Полицейский, видно, был плохим психологом, он встал, подошел к Перпетуе и коснулся губами шеи молодой женщины, бормоча какие-то нежные, ласковые слова. Перпетуя сразу вся как-то съежилась, обхватив голову руками, словно желая заткнуть уши. Она согнулась пополам, превратившись в маленький комочек.
— Нет! — в ярости крикнула она. — Нет! Только не ты! Не прикасайся ко мне! Я буду кричать!
Эта угроза возымела немедленное действие на полицейского комиссара: его порыв угас. Он со вздохом распрямился, вернулся к столу, выпил один за другим два стакана пива и молча закурил.
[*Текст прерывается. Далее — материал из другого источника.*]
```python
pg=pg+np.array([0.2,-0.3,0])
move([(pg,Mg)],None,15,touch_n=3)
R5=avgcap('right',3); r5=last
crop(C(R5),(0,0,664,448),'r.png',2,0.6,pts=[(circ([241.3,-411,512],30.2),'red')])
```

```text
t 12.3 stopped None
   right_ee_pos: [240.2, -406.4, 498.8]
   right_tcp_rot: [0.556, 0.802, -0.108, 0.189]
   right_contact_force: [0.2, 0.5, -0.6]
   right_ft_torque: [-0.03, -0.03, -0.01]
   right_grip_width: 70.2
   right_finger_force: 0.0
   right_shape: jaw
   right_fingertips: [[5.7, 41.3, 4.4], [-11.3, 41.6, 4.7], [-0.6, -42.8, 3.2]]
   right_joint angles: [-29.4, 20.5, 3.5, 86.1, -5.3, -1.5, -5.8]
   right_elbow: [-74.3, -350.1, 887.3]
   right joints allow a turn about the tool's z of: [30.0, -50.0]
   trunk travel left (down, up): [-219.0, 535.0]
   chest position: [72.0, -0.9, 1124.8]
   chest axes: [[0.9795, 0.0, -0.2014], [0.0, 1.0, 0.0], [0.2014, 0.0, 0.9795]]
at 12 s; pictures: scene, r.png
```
Несмотря на то что она едва не падала от изнеможения, Перпетуя не ложилась спать и по-прежнему сидела у входа в кухню, не сводя глаз с этого чужого человека, который снова надел свои темные очки. Вероятно, около часа ночи она услышала, как завозился сынишка в спальне, куда после отъезда Софи была перенесена его колыбель; она хотела подойти к нему, но для этого надо было проскользнуть мимо мужчины в темных очках. Перпетуя встала и, не спуская глаз с полицейского, словно это был хищный зверь, медлен но направилась к двери в спальню, где ребенок звал ее, испугавшись темноты. Убежденная в том, что мужчина протянет руку и схватит ее, как только она приблизится, Перпетуя дрожала всем телом, похолодев от ужаса. Но в тот самый миг, когда она уже открыла было рот, собираясь закричать, Перпетуя вдруг остановилась пораженная — она заметила, что полицейский сонно покачивает головой и что с его отвисшей губы тонкой струйкой стекает слюна. Перпетуя тихонько проскользнула мимо него и, войдя в свою спальню, заперлась там. Она так и не узнала, когда он ушел, мужа она увидела только на другой день к вечеру, они обменялись при встрече самыми обыденными фразами.